When I said these words, I of course expected some lively sally from Bedloe in reply; but, to my astonishment, he hesitated, trembled, became fearfully pallid, and remained silent. I looked towards Templeton. He sat erect and rigid in his chair – his teeth chattered, and his eyes were starting from their sockets. “Proceed!” he at length said hoarsely to Bedloe.
“For many minutes,” continued the latter, “my sole sentiment – my sole feeling – was that of darkness and nonentity, with the consciousness of death. At length, there seemed to pass a violent and sudden shock through my soul, as if of electricity. With it came the sense of elasticity and of light. This latter I felt – not saw. In an instant I seemed to rise from the ground. But I had no bodily, no visible, audible, or palpable presence. The crowd had departed. The tumult had ceased. The city was in comparative repose. Beneath me lay my corpse, with the arrow in my temple, the whole head greatly swollen and disfigured. But all these things I felt – not saw. I took interest in nothing. Even the corpse seemed a matter in which I had no concern. Volition I had none, but appeared to be impelled into motion, and flitted buoyantly out of the city, retracing the circuitous path by which I had entered it. When I had attained that point of the ravine in the mountains, at which I had encountered the hyena, I again experienced a shock as of a galvanic battery; the sense of weight, of volition, of substance, returned. I became my original self, and bent my steps eagerly homewards – but the past had not lost the vividness of the real – and not now, even for an instant, can I compel my understanding to regard it as a dream.”

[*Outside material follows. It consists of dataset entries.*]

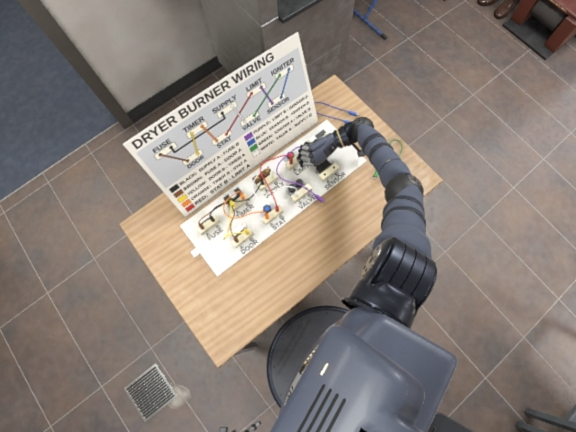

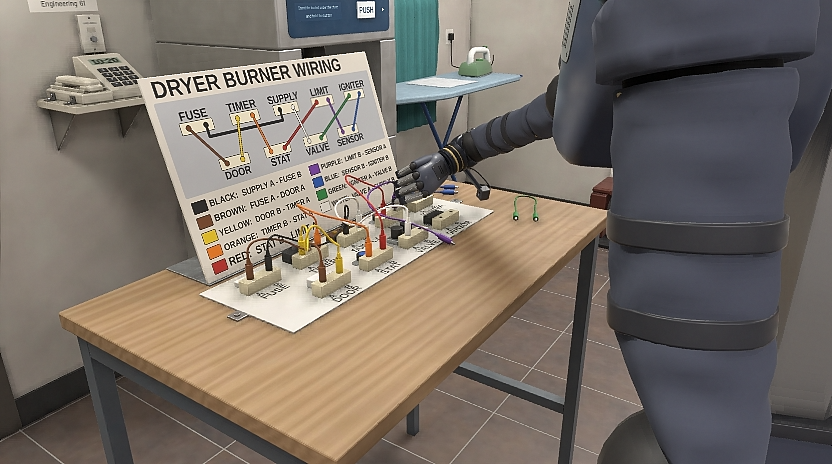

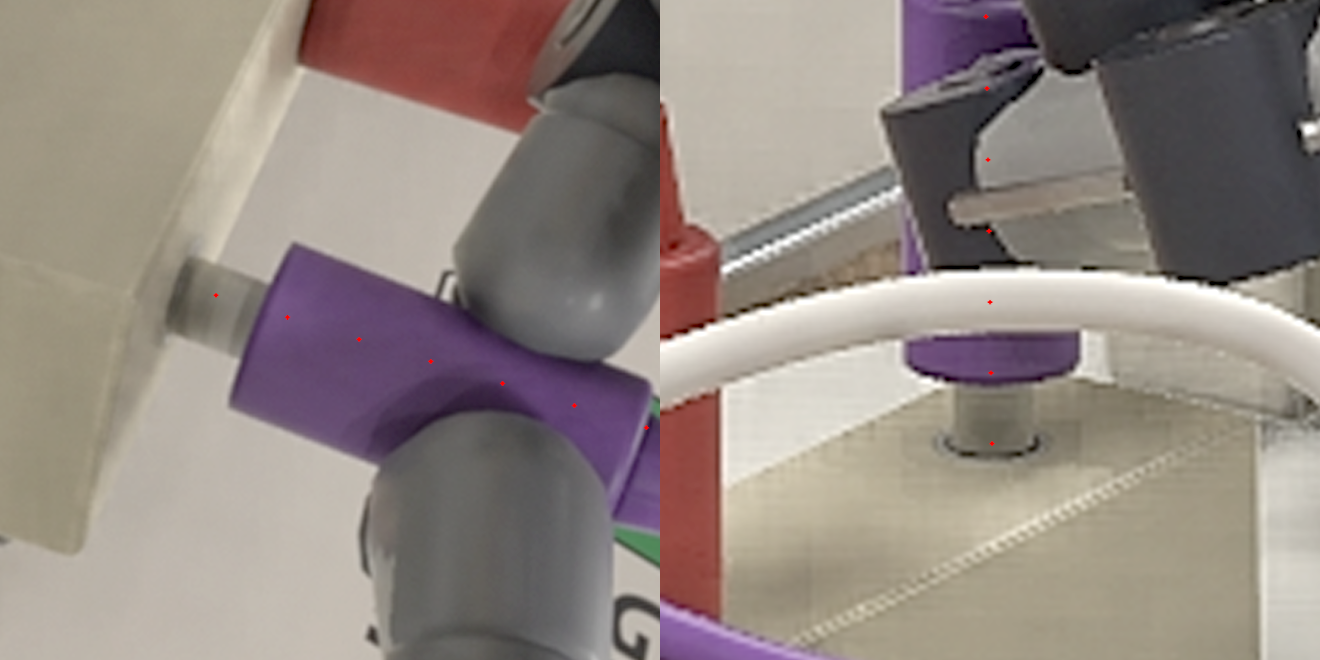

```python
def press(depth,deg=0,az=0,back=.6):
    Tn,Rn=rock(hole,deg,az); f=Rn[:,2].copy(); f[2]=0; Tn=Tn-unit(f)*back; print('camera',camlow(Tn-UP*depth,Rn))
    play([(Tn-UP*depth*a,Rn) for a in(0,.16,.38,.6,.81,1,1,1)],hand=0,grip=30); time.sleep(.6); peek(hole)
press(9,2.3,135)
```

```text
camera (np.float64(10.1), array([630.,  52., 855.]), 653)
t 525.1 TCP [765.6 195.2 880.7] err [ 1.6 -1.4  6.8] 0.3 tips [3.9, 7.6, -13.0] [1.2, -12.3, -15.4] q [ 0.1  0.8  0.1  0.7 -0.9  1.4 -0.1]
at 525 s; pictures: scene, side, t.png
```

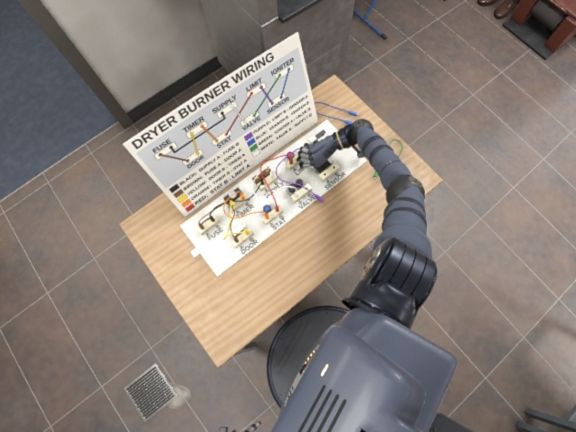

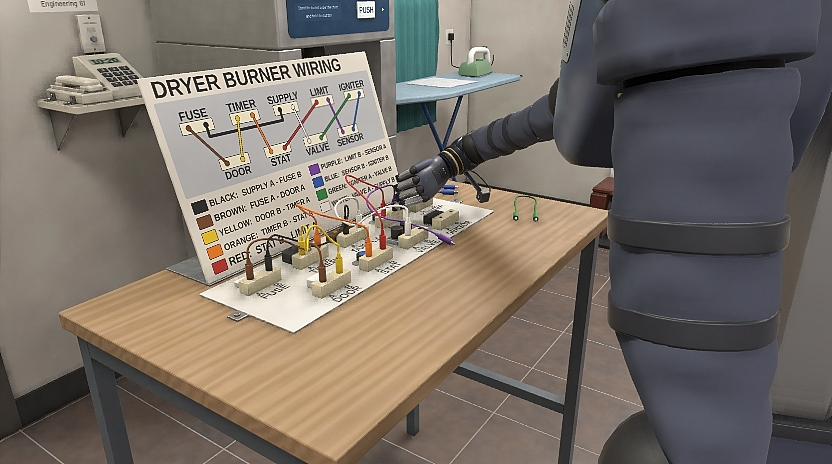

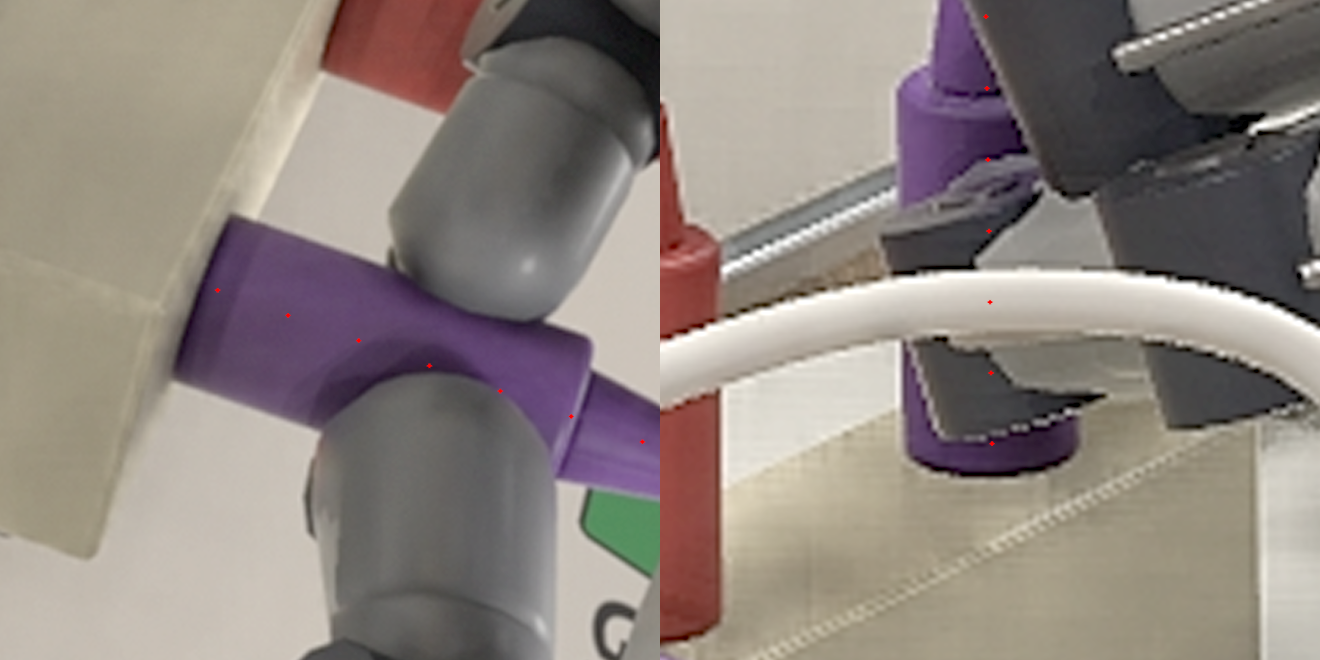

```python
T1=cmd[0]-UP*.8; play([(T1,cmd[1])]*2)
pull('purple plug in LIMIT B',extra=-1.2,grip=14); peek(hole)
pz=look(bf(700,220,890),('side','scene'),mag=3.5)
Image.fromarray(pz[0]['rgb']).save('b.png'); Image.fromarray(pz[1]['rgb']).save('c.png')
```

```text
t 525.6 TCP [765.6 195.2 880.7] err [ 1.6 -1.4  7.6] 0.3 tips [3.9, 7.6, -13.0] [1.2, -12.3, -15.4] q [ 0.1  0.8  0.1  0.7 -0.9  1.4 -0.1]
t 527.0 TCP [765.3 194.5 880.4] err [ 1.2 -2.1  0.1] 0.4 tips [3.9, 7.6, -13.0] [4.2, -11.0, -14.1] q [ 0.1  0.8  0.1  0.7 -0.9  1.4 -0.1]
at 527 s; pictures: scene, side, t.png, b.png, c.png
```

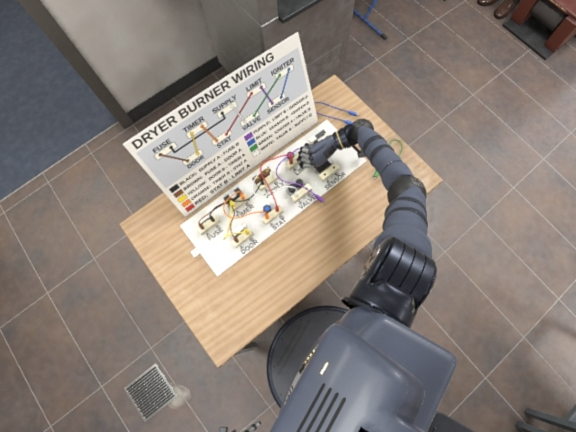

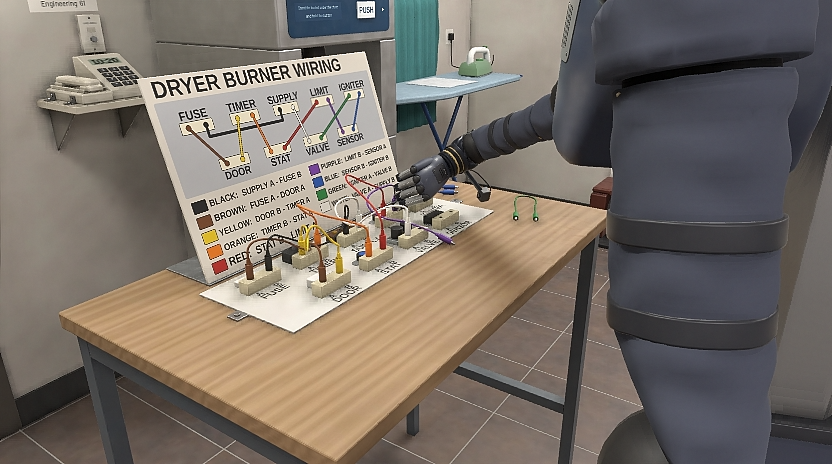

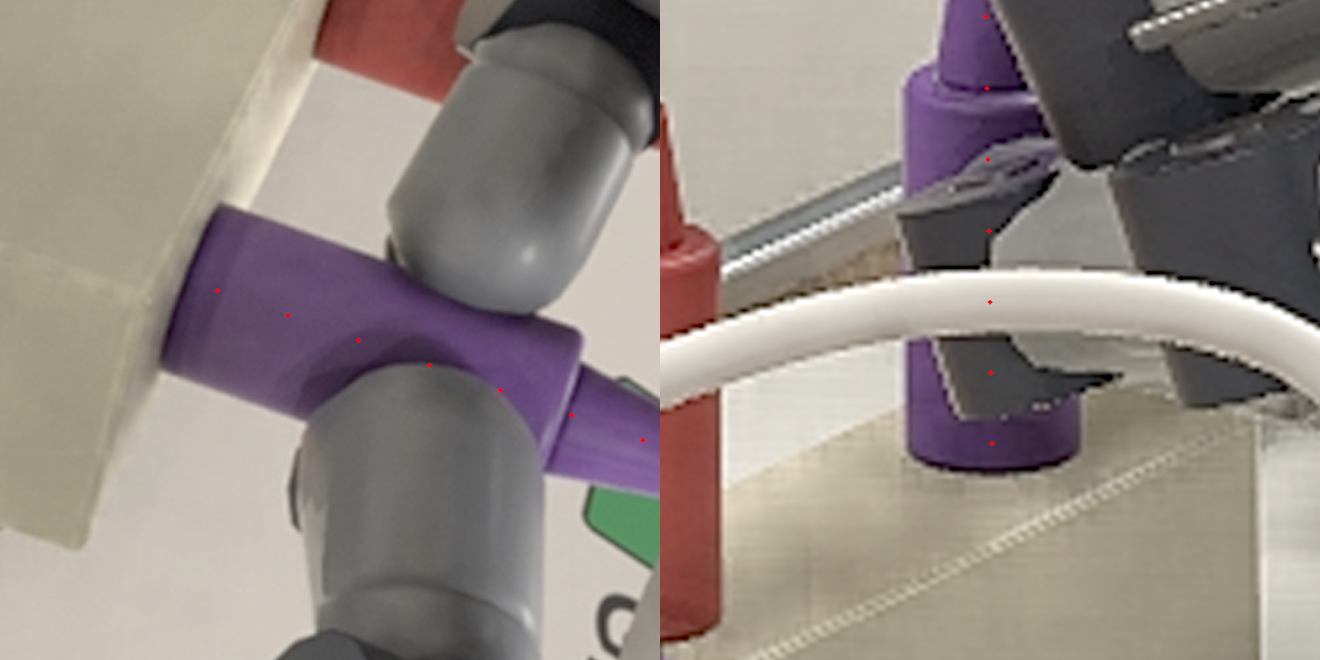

“Nor was it,” said Templeton, with an air of deep solemnity, “yet it would be difficult to say how otherwise it should be termed. Let us suppose only, that the soul of the man of to-day is upon the verge of some stupendous psychal discoveries. Let us content ourselves with this supposition. For the rest I have some explanation to make. Here is a water-color drawing, which I should have shown you before, but which an unaccountable sentiment of horror has hitherto prevented me from showing.”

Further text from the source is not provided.